Le véritable enjeu du concours pourrait moins dépendre de qui met au monde la première AGI et davantage de qui transforme les systèmes actuels en gains de productivité exponentiels. Un gain d'efficacité de 5 à 10 % dans la logistique, l'énergie et les soins de santé dépasse une démonstration d'un chatbot surhumain qui ne quitte jamais le laboratoire. Les économies fonctionnent grâce à des améliorations marginales à grande échelle, et non à des jalons de science-fiction.
L'approche de la Chine semble presque ennuyeuse par conception. Les entreprises d'État reçoivent des mandats pour intégrer l'IA dans la planification, la maintenance et le contrôle qualité. Les gouvernements municipaux déploient l'IA pour la gestion du trafic, la détection de fraudes aux prestations sociales et les services aux citoyens, soutenus par des règles strictes concernant le contenu et des filigranes obligatoires à partir du 1er septembre 2025.
La compétition mondiale autour de l'IA se fragmente désormais en au moins trois arènes qui se chevauchent : - Gouvernance et normes, où Pékin pousse son Plan d'Action en 13 points pour la Gouvernance Mondiale de l'IA - Profondeur d'application, où l'« IA Plus » tente d'intégrer l'IA dans chaque industrie majeure - Transformation économique, où les deux parties poursuivent des gains de PIB, mais avec des stratégies différentes.
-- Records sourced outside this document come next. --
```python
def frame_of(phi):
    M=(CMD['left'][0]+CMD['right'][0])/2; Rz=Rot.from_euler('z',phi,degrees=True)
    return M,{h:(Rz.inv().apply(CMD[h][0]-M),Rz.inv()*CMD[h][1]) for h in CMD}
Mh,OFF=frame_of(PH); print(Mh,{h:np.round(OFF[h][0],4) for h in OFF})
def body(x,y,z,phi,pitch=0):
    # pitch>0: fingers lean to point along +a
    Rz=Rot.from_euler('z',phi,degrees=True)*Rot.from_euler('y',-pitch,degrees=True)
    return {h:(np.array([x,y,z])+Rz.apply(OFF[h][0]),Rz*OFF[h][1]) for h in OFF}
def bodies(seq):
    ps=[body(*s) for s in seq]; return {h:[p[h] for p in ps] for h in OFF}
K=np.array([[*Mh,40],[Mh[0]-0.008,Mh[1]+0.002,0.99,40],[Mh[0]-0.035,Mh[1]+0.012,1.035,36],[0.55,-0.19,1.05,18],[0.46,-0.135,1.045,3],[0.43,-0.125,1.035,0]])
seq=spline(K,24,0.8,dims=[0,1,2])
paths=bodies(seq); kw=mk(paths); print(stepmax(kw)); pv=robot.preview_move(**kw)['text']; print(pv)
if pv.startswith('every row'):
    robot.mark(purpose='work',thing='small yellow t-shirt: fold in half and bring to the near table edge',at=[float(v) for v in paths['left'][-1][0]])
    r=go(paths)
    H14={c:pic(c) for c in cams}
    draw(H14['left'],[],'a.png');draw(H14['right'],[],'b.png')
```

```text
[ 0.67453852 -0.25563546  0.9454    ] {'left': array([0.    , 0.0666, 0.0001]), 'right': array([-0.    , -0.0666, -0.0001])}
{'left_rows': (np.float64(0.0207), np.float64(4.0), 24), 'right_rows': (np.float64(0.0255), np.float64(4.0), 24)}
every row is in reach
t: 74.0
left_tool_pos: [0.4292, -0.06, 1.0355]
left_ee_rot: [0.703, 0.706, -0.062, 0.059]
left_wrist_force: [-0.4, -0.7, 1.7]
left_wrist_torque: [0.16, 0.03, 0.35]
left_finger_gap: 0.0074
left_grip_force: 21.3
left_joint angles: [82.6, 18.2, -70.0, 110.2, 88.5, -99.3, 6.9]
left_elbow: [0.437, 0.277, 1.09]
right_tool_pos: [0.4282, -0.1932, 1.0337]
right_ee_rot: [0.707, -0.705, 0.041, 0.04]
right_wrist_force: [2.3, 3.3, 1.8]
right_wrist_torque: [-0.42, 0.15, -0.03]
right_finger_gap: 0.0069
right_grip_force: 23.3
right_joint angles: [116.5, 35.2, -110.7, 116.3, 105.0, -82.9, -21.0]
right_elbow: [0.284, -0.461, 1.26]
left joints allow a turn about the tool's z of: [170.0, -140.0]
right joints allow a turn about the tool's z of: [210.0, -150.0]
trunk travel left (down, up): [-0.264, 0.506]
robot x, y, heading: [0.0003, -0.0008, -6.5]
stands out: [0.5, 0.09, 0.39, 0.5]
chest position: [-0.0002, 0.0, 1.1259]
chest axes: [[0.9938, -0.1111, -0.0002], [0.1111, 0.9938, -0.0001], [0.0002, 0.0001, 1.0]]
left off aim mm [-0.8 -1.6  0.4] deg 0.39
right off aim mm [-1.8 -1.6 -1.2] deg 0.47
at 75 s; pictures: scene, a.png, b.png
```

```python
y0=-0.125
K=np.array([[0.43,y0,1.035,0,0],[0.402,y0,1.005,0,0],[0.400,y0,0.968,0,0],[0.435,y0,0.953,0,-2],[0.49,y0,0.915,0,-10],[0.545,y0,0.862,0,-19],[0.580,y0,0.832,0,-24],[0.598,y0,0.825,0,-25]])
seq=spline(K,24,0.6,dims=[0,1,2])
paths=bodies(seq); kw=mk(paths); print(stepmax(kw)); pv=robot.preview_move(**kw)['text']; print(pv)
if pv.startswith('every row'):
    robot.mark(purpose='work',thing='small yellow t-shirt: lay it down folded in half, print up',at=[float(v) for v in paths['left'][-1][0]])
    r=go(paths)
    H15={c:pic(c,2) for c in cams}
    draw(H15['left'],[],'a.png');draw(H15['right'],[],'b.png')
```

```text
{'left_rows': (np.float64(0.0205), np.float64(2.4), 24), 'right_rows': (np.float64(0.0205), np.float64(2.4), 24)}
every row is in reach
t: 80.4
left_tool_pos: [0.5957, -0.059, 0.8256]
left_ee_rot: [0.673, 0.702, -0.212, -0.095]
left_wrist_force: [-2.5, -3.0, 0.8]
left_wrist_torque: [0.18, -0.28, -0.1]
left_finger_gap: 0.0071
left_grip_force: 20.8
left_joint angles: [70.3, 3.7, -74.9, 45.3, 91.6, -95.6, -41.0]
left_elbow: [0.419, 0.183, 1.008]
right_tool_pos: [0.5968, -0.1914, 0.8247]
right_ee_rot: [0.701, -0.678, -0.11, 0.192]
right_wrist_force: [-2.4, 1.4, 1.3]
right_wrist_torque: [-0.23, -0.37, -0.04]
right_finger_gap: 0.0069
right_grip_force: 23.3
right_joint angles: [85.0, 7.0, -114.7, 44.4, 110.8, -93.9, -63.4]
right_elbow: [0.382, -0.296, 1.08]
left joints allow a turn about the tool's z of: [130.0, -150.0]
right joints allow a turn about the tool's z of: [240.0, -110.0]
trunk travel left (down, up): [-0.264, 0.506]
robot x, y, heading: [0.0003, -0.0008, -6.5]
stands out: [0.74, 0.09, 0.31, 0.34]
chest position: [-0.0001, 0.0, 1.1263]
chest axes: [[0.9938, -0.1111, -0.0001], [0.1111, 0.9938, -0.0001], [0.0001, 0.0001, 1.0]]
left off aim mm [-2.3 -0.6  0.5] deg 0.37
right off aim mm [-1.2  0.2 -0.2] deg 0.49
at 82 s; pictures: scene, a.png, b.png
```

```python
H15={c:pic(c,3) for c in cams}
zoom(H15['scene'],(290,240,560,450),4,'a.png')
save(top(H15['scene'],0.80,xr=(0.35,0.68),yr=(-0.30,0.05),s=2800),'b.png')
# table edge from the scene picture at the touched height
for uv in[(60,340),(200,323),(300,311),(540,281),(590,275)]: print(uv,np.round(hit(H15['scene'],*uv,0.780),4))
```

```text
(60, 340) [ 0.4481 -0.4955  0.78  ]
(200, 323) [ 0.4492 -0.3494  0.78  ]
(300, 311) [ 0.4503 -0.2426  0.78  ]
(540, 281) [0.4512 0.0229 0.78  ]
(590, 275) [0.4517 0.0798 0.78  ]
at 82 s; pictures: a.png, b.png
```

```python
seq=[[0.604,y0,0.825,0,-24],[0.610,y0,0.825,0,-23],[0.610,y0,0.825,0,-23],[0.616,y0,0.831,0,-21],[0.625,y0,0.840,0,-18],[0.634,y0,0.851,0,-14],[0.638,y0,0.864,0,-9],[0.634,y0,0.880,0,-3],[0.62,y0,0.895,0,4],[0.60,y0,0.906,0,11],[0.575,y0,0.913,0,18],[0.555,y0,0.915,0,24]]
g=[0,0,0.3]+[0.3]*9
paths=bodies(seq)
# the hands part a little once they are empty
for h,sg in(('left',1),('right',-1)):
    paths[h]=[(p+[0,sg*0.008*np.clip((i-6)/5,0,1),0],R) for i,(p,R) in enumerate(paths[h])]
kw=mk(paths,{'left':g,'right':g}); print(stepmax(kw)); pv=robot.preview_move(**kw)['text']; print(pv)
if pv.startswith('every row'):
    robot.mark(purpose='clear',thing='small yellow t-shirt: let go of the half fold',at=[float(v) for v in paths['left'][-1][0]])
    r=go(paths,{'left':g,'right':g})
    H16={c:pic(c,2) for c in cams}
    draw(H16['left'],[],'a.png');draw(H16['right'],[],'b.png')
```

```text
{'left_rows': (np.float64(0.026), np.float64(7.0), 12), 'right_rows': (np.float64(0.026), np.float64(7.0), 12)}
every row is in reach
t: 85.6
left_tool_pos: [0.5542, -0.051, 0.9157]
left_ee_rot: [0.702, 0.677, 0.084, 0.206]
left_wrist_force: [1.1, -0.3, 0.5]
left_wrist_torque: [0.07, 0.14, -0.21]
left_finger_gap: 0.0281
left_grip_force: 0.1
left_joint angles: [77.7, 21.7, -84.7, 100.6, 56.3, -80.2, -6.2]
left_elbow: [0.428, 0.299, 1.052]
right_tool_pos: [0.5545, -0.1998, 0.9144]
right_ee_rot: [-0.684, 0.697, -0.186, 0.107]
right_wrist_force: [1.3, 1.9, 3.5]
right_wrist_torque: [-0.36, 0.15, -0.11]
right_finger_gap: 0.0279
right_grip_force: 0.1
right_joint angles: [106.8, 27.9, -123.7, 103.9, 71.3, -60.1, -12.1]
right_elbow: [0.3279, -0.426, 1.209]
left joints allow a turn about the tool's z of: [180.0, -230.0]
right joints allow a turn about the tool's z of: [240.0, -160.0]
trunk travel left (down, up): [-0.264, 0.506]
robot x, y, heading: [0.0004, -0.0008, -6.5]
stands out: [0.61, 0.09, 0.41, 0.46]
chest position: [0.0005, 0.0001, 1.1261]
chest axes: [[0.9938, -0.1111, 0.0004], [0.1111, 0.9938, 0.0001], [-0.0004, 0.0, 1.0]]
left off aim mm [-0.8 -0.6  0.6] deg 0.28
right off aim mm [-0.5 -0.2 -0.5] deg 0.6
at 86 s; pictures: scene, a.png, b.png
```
Présenté de cette manière, l'AGI ne représente qu'une tuile dans une mosaïque beaucoup plus vaste. Un pays qui n'invente jamais l'AGI pourrait tout de même dominer s'il possède les infrastructures, les règles et les retours de l'IA appliquée. À l'inverse, un pionnier de l'AGI pourrait néanmoins échouer si ses avancées reposent sur une base industrielle désaffectée.
Ainsi, l'Occident s'efforce de construire un dieu. La Chine, de manière méthodique, construit un royaume.
Questions Fréquemment Posées
La Chine est-elle vraiment en train de gagner la course à l'IA ?
L'article soutient que la Chine ne participe pas à la même "course" à l'AGI que l'Occident. Au lieu de cela, elle se concentre sur un autre enjeu : l'intégration rapide et contrôlée par l'État d'outils d'IA pratiques dans toute son économie.
Les réglementations sur l'IA en Chine sont-elles plus strictes que celles de l'Europe ?
Dans des domaines clés tels que le contrôle du contenu, l'alignement politique et l'étiquetage obligatoire, les réglementations de la Chine sont sans doute plus strictes et plus largement appliquées que celles de l'Acte sur l'IA de l'UE. Les deux sont rigoureuses mais ont des priorités différentes.
Quel est le plan 'AI Plus' de la Chine ?
Le plan 'AI Plus' est une stratégie nationale lancée en 2025 pour réaliser une intégration profonde de l'IA dans les secteurs et services clés, visant une pénétration de 90 % d'ici 2030. Il privilégie l'utilité économique au développement théorique de l'AGI.
Comment la stratégie d'IA des États-Unis se compare-t-elle à celle de la Chine ?
Les États-Unis adoptent actuellement une approche réglementaire axée sur l'innovation et légère, fortement influencée par les entreprises technologiques. La Chine, quant à elle, applique une stratégie descendante, pilotée par l'État, avec des réglementations complètes qui privilégient le contrôle et l'application économique stratégique.